Produce Perks launched its Produce Prescription program in 2017, expanding to Dayton a year later.

The program is a partnership between local suppliers, health care providers and Produce Perks, designed to get healthy, fresh food in the hands of those who need it most, like low-income people with diabetes, cardiovascular disease or high-risk pregnancies.

The Dayton program works with Five Rivers Health focusing 50 pregnant patients or families with newborns. These families get weekly or monthly produce boxes from Mission of Mary until their child’s first birthday.

It’s Stephen Mackell’s job to make sure those families get the variety of food they need.

“It’s an extra client base for us to serve basically,” he said. “It’s helping us.
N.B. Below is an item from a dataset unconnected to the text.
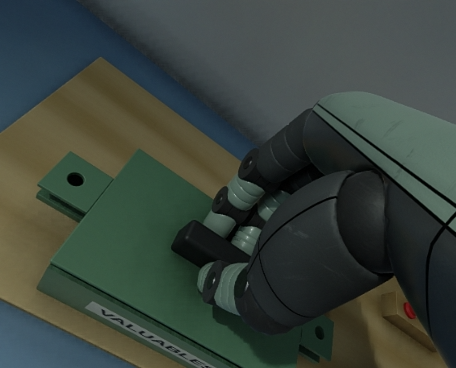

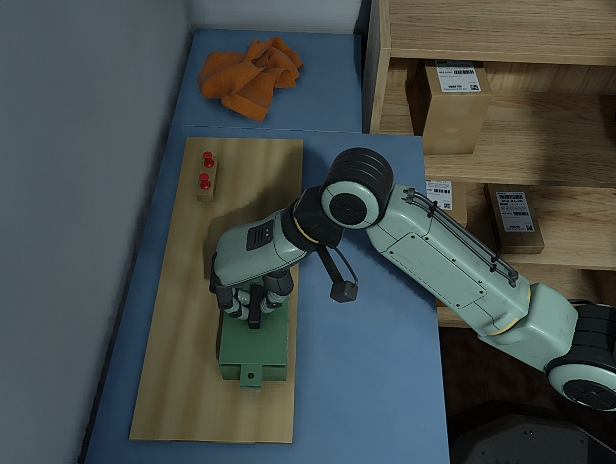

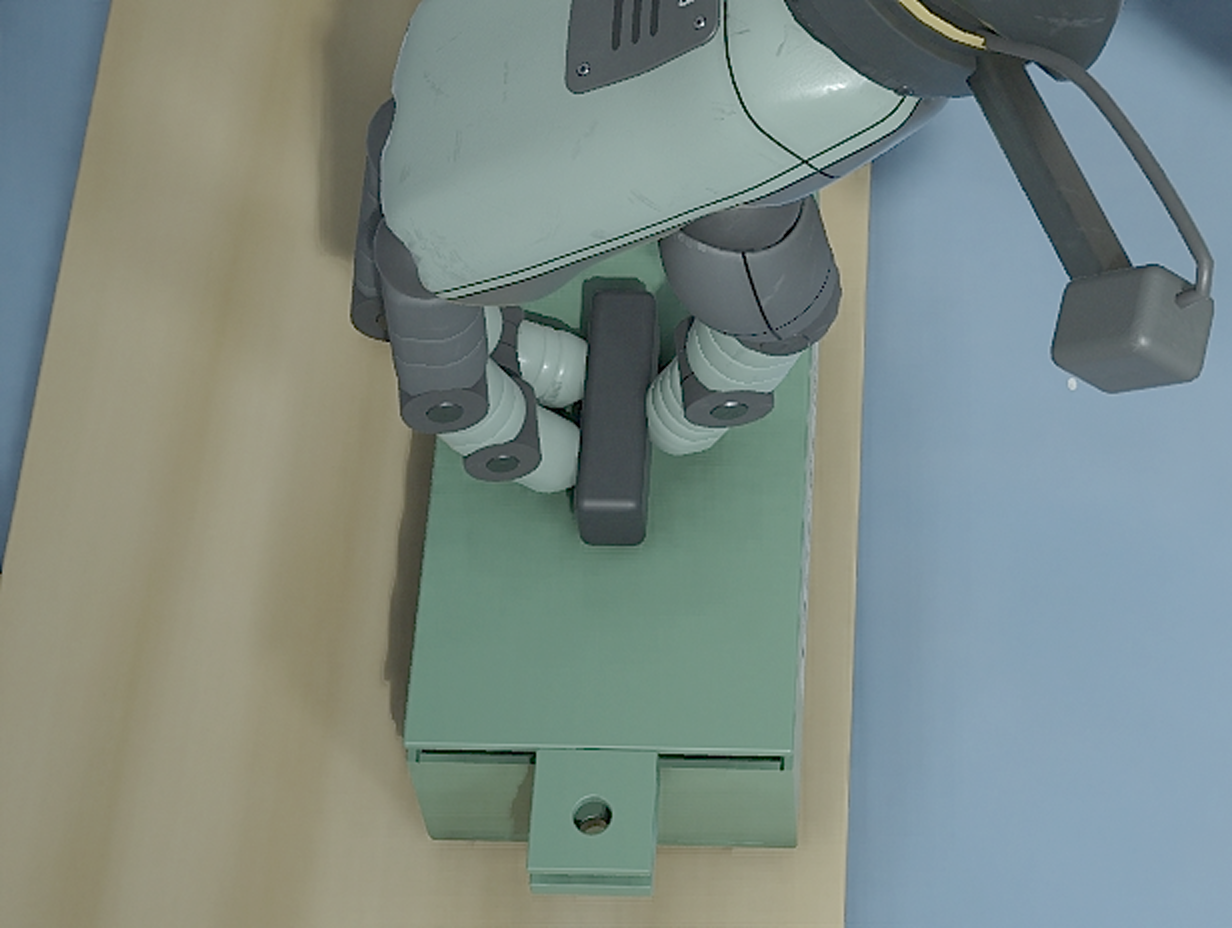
Our mission is to distribute it to people who wouldn’t be able to afford it or access it.”

As the farm manager at Mission of Mary, he said he tries to make sure the gardens grow culturally-appropriate food and ingredients their clients will want to eat.

“People are particular about what types and varieties in vegetables they want so they’ll request like mustard greens and turnip greens,” he said.
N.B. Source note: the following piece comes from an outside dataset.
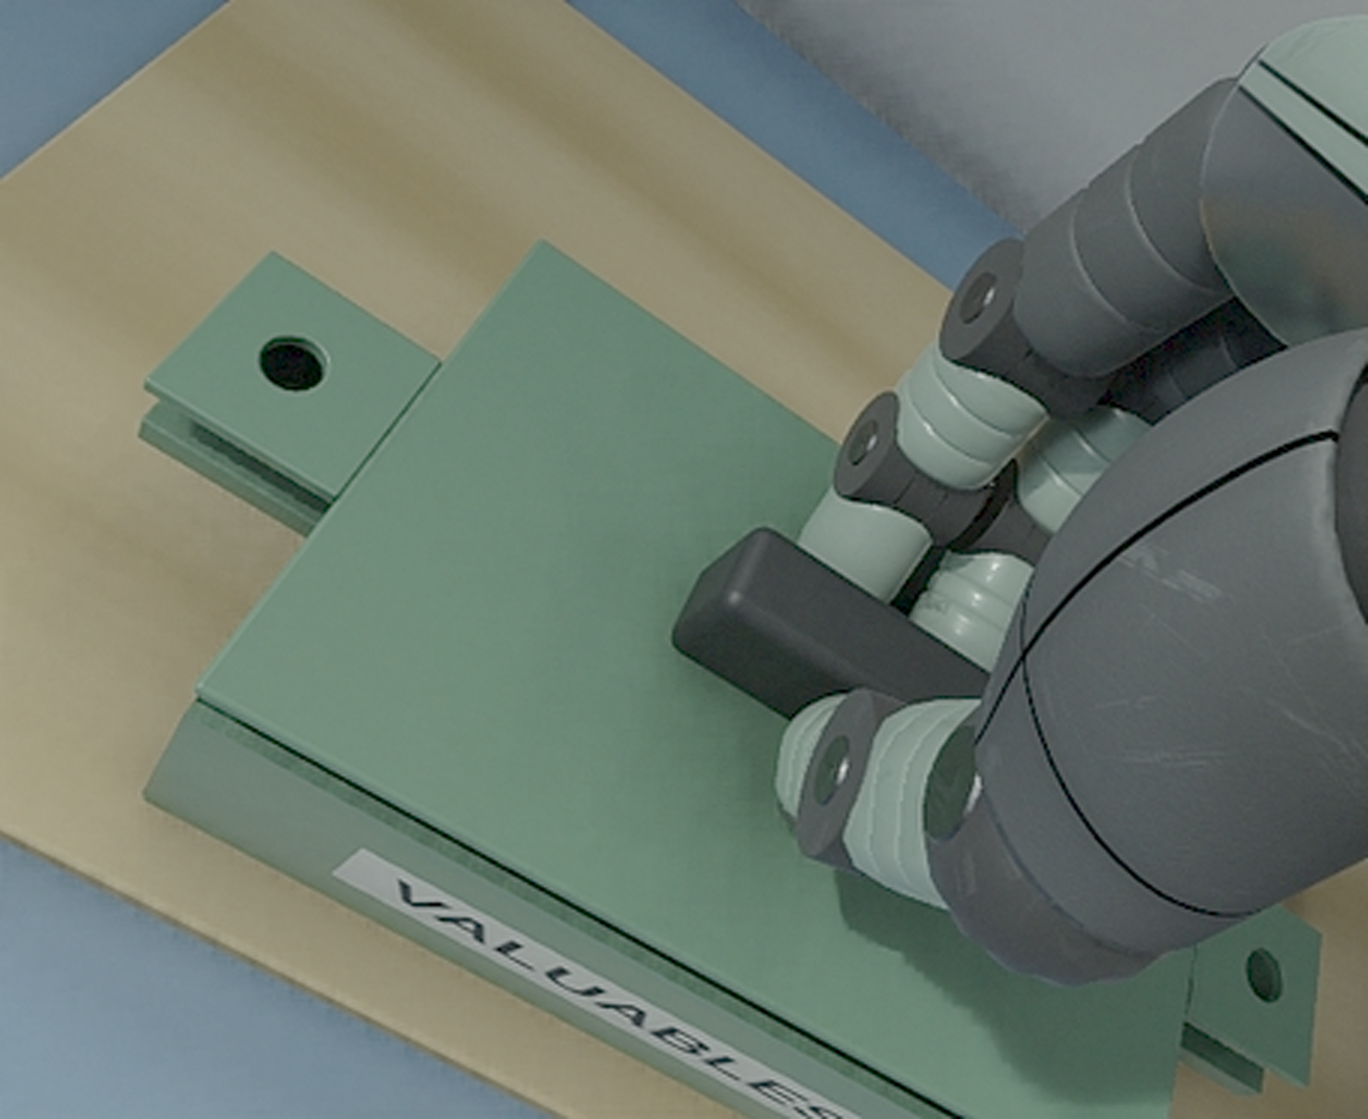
Mission of Mary started in 2009 with one garden in the city’s Twin Towers neighborhood and has since grown to six urban plots producing 60,000 pounds of food every growing season to meet the need of the community. 
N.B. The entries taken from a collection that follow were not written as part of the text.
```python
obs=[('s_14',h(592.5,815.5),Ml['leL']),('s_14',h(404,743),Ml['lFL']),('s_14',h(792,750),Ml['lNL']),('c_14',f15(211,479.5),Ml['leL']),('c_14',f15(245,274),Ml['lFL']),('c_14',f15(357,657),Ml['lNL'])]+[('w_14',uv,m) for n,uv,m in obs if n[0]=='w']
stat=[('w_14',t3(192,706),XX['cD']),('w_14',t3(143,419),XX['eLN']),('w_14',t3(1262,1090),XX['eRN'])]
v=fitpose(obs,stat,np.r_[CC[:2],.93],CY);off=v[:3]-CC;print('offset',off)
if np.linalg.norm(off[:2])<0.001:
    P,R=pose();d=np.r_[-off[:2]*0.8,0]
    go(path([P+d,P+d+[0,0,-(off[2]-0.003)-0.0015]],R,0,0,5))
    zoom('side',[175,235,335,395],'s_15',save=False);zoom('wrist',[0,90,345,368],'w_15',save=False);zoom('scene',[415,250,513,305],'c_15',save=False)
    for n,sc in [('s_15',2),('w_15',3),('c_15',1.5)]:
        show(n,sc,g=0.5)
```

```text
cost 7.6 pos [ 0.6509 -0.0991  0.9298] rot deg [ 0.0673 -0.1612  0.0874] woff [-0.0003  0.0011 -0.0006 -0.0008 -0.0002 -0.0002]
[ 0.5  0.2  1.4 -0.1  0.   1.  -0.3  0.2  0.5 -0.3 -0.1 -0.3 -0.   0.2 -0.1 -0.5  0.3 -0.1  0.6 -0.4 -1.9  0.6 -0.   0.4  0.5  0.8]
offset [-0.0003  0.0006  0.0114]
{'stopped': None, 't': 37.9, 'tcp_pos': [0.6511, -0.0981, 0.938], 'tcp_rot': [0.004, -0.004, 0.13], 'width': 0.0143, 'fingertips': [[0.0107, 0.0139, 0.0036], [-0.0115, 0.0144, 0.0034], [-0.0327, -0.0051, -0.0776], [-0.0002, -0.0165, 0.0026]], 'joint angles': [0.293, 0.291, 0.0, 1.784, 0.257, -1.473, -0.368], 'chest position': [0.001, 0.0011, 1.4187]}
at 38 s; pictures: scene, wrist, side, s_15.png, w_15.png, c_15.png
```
“We’ve grown a lot which is fun and put up a lot of green houses,” Mackell said.

He’s gotten to watch much of this growth first hand, both as a volunteer during his college years and now as one of the organization’s leaders. 

Mackell said he never planned to become an urban gardener. He studied economics.

“My interest was like social entrepreneurship and businesses,” he said.

It was the way the organization worked directly to serve its neighbors that attracted Mackell and eventually convinced him to stay on and learn with every season until he was the one teaching University of Dayton interns how to grow the best fruits and vegetables.

“These ones since they didn’t get big in the fall they kind of got to this size and then they stopped,” Mackell said pulling out a few carrots. “So we’re seeing if they take off and grow.”

According to Mackell most of Mission of Mary’s food goes into the CSA boxes they sell to the gardens’ neighbors, often at a reduced prices, but with Produce Perks buying dozens of prescription boxes every year, the organization has expanded its reach.

Mackell packs CSA from Mission of Mary Cooperative

This year Mission of Mary will also serve a new community just starting its Produce Rx program, Middletown, serving 25 more food insecure families through Centerpoint Health.

According to Produce Perks, the program has expanded more than 700% since it opened and its infant vitality program has been particularly successful. The program reports 94% of infants born in the program meet their target growth goals.

Meanwhile at the Mission of Mary farm, the focus is growing the best medicine to meet that need year round.

“It’s definitely affected like how much we plan to save and distribute over the winter time,” Mackell said.

That means, the greenhouses are always busy, their storage is often full, and the volunteers and interns are always hard at work, ensuring their neighbors get the food and medicine they need to live healthier lives.